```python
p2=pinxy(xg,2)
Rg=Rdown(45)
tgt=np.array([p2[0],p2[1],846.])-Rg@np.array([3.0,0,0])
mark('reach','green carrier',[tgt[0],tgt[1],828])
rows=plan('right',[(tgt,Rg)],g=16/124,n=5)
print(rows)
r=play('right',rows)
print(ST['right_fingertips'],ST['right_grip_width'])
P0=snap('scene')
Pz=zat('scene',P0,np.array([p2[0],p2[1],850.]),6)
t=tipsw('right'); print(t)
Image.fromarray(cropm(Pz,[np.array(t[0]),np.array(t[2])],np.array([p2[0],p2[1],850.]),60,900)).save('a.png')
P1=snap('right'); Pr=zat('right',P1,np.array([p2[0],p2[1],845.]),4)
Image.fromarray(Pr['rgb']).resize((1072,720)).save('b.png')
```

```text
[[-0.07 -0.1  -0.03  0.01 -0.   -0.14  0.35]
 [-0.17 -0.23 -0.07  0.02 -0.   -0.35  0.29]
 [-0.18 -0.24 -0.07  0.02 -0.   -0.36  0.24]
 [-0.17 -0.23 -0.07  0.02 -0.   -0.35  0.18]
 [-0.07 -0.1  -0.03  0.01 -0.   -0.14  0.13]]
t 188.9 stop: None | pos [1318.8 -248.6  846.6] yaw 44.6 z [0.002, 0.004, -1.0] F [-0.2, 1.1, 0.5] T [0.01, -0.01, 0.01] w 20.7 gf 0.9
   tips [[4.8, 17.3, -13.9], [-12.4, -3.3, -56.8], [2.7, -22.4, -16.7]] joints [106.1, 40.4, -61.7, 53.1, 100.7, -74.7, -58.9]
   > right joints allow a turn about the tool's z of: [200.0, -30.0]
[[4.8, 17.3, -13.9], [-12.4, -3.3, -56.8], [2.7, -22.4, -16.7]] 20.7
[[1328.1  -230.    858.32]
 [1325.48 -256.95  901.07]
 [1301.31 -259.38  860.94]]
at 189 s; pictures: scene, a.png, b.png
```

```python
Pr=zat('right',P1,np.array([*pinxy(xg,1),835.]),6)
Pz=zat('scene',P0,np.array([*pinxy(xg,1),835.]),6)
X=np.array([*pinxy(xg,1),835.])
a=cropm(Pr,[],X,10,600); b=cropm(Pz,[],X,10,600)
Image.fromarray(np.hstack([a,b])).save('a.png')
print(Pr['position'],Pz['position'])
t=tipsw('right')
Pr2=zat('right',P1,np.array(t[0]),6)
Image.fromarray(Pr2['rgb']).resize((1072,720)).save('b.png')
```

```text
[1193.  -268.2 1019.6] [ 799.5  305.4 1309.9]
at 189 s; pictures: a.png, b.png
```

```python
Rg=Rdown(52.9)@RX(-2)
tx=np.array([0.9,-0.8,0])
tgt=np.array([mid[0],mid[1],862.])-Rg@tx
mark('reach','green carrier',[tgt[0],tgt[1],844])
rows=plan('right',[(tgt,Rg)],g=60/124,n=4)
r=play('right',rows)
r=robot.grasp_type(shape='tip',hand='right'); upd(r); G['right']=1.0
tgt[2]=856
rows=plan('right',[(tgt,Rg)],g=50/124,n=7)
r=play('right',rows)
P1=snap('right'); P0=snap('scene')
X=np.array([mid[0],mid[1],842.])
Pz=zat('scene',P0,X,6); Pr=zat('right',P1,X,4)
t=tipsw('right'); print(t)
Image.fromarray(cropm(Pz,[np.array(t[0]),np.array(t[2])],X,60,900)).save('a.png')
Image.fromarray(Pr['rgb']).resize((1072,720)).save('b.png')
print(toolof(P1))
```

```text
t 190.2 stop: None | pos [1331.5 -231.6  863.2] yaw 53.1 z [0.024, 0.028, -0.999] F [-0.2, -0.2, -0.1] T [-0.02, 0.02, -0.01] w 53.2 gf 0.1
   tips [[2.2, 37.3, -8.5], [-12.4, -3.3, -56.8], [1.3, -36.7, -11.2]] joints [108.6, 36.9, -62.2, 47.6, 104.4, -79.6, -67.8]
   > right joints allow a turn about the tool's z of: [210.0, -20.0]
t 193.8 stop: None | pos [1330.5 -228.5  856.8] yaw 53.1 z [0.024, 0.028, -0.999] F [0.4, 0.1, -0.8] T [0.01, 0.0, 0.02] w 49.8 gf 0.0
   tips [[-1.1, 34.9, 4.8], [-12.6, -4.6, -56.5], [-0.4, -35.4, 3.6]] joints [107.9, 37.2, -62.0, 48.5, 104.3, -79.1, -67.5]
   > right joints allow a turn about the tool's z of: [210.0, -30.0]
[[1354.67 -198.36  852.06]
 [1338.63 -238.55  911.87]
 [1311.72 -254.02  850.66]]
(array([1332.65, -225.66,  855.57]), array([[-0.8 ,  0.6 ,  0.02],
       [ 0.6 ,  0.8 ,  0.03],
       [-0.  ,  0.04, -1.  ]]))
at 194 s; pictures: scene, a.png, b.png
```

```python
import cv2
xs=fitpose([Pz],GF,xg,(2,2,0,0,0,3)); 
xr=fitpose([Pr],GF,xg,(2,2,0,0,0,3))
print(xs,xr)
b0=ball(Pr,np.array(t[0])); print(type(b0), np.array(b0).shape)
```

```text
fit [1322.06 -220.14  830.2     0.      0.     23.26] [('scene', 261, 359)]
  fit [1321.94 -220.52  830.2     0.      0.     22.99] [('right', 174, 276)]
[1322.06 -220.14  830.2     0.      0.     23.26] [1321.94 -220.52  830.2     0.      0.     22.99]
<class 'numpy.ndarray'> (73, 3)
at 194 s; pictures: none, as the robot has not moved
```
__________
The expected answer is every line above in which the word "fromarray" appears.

Image.fromarray(cropm(Pz,[np.array(t[0]),np.array(t[2])],np.array([p2[0],p2[1],850.]),60,900)).save('a.png')
Image.fromarray(Pr['rgb']).resize((1072,720)).save('b.png')
Image.fromarray(np.hstack([a,b])).save('a.png')
Image.fromarray(Pr2['rgb']).resize((1072,720)).save('b.png')
Image.fromarray(cropm(Pz,[np.array(t[0]),np.array(t[2])],X,60,900)).save('a.png')
Image.fromarray(Pr['rgb']).resize((1072,720)).save('b.png')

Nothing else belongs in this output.